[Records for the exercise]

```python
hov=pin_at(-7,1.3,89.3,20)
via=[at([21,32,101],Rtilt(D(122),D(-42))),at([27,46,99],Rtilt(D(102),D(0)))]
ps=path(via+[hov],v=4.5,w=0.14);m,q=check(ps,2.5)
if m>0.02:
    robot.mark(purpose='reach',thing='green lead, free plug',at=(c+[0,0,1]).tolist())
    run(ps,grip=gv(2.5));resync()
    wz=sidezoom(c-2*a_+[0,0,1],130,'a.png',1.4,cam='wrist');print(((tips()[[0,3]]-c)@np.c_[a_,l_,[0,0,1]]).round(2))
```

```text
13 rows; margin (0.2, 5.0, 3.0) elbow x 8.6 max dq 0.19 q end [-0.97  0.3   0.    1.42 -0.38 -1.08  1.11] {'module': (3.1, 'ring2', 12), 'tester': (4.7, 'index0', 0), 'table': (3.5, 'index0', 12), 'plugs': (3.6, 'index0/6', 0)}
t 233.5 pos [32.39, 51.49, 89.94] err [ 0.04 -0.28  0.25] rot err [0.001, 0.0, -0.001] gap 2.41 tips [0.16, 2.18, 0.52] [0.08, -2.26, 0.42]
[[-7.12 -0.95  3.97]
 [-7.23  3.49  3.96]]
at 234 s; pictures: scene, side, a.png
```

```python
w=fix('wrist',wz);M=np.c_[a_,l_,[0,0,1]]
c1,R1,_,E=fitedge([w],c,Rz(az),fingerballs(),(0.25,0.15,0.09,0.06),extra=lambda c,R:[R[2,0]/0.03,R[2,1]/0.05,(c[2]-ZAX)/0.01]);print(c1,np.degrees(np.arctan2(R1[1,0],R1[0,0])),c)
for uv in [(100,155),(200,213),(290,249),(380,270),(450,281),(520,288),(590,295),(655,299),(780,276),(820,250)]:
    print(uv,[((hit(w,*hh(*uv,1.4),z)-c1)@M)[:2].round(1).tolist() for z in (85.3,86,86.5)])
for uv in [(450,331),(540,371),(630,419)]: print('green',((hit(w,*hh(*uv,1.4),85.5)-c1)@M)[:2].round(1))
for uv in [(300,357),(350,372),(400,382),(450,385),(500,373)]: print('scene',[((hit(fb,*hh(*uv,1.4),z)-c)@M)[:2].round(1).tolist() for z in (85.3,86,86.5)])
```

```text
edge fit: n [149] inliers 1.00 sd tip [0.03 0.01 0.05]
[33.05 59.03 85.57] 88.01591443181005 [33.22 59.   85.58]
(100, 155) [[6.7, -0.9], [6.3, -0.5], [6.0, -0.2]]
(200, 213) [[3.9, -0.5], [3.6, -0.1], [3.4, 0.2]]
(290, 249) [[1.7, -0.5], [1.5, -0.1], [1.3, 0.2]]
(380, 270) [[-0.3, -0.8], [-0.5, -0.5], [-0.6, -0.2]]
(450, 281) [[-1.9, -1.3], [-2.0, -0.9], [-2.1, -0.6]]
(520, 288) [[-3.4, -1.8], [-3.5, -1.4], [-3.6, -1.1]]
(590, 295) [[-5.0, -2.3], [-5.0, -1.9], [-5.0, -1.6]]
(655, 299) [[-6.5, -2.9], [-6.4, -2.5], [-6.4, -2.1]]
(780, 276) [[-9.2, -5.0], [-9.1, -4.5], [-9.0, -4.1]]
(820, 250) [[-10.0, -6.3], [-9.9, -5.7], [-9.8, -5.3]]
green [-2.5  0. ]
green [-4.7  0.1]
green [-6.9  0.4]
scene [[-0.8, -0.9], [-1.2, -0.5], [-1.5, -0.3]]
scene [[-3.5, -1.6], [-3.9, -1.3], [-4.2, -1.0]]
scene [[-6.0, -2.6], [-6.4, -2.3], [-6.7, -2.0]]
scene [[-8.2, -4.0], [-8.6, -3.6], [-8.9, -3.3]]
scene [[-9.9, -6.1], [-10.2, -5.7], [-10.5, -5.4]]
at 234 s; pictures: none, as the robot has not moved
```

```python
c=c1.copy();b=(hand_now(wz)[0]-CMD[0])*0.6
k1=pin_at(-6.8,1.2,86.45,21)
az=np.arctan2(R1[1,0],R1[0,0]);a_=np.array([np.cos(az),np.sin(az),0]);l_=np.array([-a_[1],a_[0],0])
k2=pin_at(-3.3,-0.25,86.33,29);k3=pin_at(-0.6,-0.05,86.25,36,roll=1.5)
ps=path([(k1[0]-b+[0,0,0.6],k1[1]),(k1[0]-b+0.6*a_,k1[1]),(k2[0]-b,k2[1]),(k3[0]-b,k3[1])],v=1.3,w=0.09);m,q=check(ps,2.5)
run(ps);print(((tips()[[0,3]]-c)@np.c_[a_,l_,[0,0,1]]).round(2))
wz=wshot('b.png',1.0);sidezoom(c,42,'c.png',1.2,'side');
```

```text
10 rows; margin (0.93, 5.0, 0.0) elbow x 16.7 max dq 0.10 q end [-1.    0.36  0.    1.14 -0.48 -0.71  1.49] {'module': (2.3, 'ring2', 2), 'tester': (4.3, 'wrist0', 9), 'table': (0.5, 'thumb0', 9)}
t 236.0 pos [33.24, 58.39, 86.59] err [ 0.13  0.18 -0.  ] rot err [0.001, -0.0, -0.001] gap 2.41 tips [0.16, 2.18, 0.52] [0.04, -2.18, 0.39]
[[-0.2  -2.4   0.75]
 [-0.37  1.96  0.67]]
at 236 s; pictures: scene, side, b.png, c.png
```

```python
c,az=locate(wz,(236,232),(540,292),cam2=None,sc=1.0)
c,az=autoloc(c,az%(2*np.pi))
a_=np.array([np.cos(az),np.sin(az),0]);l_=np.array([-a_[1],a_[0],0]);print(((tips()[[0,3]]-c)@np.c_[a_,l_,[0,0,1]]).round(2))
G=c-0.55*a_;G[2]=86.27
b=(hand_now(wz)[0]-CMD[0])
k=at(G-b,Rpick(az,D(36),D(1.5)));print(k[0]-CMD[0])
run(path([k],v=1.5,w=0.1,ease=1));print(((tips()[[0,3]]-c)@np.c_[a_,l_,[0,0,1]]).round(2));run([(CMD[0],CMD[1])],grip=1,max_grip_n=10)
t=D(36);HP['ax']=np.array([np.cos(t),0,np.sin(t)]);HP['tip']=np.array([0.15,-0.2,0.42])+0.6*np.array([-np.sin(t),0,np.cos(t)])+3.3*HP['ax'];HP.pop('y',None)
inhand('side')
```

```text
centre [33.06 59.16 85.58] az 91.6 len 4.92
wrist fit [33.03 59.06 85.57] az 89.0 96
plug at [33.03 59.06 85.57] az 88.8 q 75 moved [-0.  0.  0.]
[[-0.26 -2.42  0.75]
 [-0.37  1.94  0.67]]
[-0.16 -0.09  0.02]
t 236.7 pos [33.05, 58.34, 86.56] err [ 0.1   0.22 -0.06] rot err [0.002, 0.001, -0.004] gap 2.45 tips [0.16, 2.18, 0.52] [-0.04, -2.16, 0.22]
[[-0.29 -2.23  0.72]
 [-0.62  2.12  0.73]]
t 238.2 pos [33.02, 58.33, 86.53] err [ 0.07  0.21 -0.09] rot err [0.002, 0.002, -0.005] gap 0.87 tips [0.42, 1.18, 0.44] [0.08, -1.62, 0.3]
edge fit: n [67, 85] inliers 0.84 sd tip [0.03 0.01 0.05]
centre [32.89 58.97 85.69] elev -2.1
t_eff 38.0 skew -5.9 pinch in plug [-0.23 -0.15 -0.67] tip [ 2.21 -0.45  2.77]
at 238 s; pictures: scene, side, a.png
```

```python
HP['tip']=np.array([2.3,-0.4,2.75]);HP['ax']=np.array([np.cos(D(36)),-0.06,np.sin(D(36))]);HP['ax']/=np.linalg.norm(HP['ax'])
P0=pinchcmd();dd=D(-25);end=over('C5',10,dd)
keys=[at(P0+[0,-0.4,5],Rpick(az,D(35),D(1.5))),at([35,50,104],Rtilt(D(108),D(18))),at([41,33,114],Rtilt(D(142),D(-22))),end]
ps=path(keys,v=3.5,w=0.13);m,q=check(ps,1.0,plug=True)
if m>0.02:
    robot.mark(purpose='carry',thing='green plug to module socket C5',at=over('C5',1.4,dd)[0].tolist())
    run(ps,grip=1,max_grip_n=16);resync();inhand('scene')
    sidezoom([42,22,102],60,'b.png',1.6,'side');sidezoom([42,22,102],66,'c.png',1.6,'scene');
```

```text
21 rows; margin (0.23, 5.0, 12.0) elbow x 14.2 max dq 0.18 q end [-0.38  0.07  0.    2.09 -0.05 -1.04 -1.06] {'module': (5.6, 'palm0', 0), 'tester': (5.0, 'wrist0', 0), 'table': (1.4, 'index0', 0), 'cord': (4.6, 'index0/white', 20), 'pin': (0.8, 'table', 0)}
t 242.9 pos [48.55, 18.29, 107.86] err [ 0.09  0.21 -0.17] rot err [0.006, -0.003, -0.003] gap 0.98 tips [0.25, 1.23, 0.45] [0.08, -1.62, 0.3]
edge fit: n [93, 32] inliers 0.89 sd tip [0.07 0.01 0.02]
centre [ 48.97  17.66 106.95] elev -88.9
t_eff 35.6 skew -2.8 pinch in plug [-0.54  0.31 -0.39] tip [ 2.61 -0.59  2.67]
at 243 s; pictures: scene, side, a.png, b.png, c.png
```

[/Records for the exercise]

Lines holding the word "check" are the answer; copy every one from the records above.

ps=path(via+[hov],v=4.5,w=0.14);m,q=check(ps,2.5)
ps=path([(k1[0]-b+[0,0,0.6],k1[1]),(k1[0]-b+0.6*a_,k1[1]),(k2[0]-b,k2[1]),(k3[0]-b,k3[1])],v=1.3,w=0.09);m,q=check(ps,2.5)
ps=path(keys,v=3.5,w=0.13);m,q=check(ps,1.0,plug=True)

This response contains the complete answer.